16.08.2019 – 15.14 – “Non capiamo se il presidente Fedriga parli per sentito dire o perché ne è davvero convinto, ma quando accenna alla Tav dovrebbe chiarire di cosa sta parlando e, soprattutto, se sa di cosa sta parlando”. È la risposta del consigliere regionale del Movimento 5 Stelle, Cristian Sergo, alla riapertura da parte del governatore della Regione Friuli Venezia Giulia, Massimiliano Fedriga, del dossier alta velocità, dopo la sua dichiarazione rilasciata il 14 agosto alla stampa in merito alla necessità di portare la Tav stessa anche in regione e di focalizzarsi sulle infrastrutture più importanti.

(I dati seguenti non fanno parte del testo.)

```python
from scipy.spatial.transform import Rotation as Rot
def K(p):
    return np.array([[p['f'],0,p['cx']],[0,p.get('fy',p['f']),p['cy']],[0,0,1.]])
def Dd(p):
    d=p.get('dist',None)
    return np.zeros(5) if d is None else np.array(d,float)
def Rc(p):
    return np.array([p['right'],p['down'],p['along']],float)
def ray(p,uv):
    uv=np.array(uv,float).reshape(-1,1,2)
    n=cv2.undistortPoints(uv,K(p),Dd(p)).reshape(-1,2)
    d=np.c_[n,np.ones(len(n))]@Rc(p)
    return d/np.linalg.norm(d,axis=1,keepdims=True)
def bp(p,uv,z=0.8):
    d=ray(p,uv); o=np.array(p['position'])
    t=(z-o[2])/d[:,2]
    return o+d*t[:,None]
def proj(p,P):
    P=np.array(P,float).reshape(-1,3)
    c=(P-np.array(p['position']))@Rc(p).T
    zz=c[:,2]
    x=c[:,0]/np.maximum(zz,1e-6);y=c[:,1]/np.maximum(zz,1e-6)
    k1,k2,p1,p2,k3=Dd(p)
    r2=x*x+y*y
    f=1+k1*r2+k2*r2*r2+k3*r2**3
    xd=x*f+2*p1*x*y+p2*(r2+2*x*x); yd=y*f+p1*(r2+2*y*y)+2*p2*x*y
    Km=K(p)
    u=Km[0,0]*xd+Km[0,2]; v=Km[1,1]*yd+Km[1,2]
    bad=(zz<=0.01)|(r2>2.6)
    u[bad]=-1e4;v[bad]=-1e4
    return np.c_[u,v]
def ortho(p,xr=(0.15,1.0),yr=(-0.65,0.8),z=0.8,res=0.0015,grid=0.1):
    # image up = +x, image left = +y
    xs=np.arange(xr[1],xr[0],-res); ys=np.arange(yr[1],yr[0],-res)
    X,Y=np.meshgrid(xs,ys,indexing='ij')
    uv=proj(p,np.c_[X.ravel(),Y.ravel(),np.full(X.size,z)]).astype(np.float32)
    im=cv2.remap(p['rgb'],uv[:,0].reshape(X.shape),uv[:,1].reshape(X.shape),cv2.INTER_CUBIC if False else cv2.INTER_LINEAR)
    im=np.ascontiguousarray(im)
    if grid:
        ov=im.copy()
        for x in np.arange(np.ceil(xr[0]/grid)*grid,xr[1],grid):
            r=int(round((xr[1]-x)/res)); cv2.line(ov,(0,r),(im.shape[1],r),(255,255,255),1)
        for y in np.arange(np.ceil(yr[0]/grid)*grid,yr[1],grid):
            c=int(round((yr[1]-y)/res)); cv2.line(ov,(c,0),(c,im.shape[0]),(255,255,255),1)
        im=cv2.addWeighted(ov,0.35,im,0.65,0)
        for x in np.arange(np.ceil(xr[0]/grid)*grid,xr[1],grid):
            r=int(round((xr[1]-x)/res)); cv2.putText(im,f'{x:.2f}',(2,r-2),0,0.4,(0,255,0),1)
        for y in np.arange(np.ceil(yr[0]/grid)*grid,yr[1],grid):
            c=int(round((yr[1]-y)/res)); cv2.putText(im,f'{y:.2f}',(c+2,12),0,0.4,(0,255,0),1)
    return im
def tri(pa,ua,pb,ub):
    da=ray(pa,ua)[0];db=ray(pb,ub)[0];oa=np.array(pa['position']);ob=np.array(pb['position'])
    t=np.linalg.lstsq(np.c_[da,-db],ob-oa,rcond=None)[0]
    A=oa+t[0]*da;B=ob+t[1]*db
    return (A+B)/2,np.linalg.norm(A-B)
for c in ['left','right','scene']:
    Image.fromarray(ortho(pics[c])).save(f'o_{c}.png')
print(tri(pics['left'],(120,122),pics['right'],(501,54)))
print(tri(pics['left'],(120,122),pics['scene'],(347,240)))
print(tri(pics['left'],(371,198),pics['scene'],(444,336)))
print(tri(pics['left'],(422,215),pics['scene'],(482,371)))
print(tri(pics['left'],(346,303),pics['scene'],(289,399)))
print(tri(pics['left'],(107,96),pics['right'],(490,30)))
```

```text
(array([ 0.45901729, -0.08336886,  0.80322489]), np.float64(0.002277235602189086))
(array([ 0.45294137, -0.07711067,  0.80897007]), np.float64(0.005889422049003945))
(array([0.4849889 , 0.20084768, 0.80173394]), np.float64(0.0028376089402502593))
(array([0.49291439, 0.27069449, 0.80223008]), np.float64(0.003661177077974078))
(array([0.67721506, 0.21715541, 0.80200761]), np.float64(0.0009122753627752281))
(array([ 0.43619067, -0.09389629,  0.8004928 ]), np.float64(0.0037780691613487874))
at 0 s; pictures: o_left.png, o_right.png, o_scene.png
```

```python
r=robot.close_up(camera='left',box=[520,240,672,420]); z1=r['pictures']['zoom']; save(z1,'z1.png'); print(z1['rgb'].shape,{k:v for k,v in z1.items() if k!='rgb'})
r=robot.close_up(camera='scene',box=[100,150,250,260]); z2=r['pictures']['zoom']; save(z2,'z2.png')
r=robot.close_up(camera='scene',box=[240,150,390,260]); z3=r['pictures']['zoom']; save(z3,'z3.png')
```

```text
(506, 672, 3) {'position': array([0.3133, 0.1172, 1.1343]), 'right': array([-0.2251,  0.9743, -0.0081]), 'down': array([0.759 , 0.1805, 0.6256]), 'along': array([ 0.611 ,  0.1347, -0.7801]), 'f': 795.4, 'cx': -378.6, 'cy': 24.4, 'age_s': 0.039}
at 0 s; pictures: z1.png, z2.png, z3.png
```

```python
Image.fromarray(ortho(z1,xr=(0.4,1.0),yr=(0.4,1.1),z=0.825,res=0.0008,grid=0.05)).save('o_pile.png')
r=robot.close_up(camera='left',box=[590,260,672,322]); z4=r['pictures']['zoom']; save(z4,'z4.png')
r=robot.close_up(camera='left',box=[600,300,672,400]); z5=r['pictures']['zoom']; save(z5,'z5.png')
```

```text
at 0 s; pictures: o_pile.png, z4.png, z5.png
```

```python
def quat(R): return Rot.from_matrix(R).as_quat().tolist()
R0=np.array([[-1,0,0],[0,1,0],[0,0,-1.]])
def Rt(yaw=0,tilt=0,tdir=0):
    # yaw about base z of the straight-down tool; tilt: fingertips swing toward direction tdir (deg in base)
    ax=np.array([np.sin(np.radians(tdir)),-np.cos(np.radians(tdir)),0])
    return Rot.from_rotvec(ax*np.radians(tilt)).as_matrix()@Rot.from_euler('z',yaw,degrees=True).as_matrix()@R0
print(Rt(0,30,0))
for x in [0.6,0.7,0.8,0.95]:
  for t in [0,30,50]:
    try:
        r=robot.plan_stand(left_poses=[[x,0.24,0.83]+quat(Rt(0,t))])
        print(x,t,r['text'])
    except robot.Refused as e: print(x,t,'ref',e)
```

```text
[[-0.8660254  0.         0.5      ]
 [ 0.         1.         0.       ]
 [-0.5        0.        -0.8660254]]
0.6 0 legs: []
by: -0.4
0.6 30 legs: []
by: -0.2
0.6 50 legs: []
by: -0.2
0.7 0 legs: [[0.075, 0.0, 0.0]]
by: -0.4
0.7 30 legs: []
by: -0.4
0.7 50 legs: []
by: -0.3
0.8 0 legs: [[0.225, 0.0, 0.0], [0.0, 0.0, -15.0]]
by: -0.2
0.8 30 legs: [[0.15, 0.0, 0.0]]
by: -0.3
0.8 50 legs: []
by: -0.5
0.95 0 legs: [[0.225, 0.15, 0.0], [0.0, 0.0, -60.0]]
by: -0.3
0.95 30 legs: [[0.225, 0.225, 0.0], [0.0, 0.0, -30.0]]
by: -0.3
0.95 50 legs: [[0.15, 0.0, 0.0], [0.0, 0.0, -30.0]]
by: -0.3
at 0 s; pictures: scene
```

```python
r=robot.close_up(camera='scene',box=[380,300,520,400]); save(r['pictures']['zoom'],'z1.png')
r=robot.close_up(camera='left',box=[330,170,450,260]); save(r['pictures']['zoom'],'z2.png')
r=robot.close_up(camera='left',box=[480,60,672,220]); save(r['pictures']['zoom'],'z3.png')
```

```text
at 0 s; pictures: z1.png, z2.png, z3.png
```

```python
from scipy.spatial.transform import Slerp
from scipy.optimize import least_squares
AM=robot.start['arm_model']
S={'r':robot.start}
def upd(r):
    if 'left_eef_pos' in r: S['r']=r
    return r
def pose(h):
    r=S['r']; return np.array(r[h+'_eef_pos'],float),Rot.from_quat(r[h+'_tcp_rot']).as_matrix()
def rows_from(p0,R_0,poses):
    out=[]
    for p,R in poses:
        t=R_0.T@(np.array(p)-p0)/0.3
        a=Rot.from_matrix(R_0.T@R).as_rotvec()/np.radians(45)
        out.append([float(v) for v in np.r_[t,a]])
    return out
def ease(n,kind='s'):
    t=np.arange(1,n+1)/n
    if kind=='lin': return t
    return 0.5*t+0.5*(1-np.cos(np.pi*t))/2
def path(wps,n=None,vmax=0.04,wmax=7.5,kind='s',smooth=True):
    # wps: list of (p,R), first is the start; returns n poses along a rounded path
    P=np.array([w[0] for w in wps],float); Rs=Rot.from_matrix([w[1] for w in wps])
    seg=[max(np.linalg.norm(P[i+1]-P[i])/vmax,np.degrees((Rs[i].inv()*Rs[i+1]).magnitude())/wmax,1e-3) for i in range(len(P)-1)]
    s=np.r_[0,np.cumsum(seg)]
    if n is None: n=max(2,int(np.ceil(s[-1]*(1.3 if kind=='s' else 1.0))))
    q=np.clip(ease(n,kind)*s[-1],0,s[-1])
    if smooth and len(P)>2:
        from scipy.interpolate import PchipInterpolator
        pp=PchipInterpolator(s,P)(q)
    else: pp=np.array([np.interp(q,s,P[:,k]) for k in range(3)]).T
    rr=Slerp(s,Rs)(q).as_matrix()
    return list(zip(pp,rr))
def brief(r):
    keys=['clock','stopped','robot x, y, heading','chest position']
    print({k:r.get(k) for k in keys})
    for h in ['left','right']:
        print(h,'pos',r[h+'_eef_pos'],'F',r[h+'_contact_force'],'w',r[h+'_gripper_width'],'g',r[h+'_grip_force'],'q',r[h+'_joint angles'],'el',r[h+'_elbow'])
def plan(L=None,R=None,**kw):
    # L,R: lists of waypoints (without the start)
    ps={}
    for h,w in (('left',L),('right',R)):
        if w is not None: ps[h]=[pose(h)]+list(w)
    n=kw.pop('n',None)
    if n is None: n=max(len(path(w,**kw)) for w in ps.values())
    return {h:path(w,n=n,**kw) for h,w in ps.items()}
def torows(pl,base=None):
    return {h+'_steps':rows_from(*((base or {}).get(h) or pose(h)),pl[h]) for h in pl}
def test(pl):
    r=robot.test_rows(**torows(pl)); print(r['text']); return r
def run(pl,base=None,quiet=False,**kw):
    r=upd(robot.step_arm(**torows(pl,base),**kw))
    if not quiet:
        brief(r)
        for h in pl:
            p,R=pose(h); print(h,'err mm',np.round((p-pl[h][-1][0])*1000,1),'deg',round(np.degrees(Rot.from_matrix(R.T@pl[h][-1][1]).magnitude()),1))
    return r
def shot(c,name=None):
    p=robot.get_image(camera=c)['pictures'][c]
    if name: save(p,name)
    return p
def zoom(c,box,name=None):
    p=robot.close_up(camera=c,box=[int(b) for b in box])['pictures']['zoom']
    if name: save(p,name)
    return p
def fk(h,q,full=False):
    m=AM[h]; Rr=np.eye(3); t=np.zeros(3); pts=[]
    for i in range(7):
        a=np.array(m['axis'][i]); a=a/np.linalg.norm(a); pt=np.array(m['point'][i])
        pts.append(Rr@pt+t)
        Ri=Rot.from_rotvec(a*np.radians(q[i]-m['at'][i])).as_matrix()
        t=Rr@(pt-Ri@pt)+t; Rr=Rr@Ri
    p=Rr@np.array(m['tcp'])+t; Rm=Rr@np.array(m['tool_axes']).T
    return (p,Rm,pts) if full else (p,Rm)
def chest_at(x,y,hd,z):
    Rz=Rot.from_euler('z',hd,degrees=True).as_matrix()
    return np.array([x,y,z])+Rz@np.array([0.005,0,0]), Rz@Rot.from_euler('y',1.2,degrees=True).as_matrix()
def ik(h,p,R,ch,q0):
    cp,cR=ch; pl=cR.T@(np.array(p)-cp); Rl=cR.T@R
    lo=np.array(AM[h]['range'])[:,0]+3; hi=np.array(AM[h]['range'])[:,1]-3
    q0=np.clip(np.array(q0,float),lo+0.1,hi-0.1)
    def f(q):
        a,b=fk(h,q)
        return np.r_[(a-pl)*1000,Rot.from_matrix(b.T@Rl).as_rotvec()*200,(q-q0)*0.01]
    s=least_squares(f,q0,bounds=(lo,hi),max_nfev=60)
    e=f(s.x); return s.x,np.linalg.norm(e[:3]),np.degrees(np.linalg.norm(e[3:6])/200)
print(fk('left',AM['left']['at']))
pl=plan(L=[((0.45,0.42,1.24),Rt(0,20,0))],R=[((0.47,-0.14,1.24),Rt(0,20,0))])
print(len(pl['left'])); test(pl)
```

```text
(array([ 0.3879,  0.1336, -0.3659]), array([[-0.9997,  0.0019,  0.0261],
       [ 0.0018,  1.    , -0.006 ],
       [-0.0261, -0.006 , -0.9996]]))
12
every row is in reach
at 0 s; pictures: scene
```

“Non si può banalizzare con un titolone di giornale un argomento che per l’Italia vale 7,5 miliardi di euro”, prosegue Sergo. “E qui siamo ben oltre al regalo a Macron votato qualche settimana fa dal Senato. Perché se Fedriga accenna al fatto che l’attuale linea va modernizzata e quindi velocizzata ci troverà sempre d’accordo, e basterebbe leggere i documenti della commissione trasporti che hanno dato il via libera al contratto investimenti di RFI in cui c’è scritto chiaro e tondo che bisogna puntare a valorizzare l’attuale linea senza sprechi inutili di denaro pubblico, risparmiando quasi 6.000 milioni di euro. Lo si doveva fare da 5 anni, ma nemmeno questo è stato fatto dai ‘partiti del Si’. La nostra linea non ha alcun problema di capacità, se non nei punti dove da 6 anni chiediamo che si intervenga”. La mancanza di collegamenti ferroviari ad alta velocità nel Friuli Venezia Giulia è al centro del dibattito già da tempo. “Dagli attacchi a Debora Serracchiani, invece, pare di capire che Fedriga voglia rispolverare il vecchio progetto Tav, quello di 7,5 miliardi”, sottolinea il consigliere M5S. “Così fosse il presidente avrebbe più di qualcosa da spiegare ai cittadini, non solo del Friuli Venezia Giulia: ma di sicuro troverà la nostra resistenza anche sui territori interessati. Nel frattempo aspettiamo da sei anni di ascoltare in IV Commissione consiliare i vertici di RFI. Se la necessità è collegare Venezia a Trieste in un’ora, ricorderemo sempre a tutti che prima dell’avvento della Serracchiani le Frecce ci mettevano 1 ora e 25 minuti, al termine della scorsa legislatura si è arrivati a 1 ora e 36 minuti”, puntualizza Sergo. “Il ‘Governo del Fare Chiacchiere’ che ha parlato di velocizzazione dal 2014 in 5 anni ha ottenuto solo il rallentamento, costruendo una nuova fermata, il Polo Intermodale di Ronchi, e basta. Sarebbe sufficiente intervenire per migliorare le performance dell’attuale linea, per guadagnare i minuti necessari per avvicinarsi ai 60 minuti di percorrenza”, conclude l’esponente pentastellato. “Il tutto risparmiando almeno 5 miliardi di euro, soldi da destinare alle vere infrastrutture di cui necessitiamo. Ma se Salvini rispolvera il ponte sullo Stretto di Messina e Fedriga la Tav, capiamo che la Lega vuole prendere il posto del partito ‘Calce e Martello’, di cui gli italiani con il voto del 2018 speravano di essersi liberati”.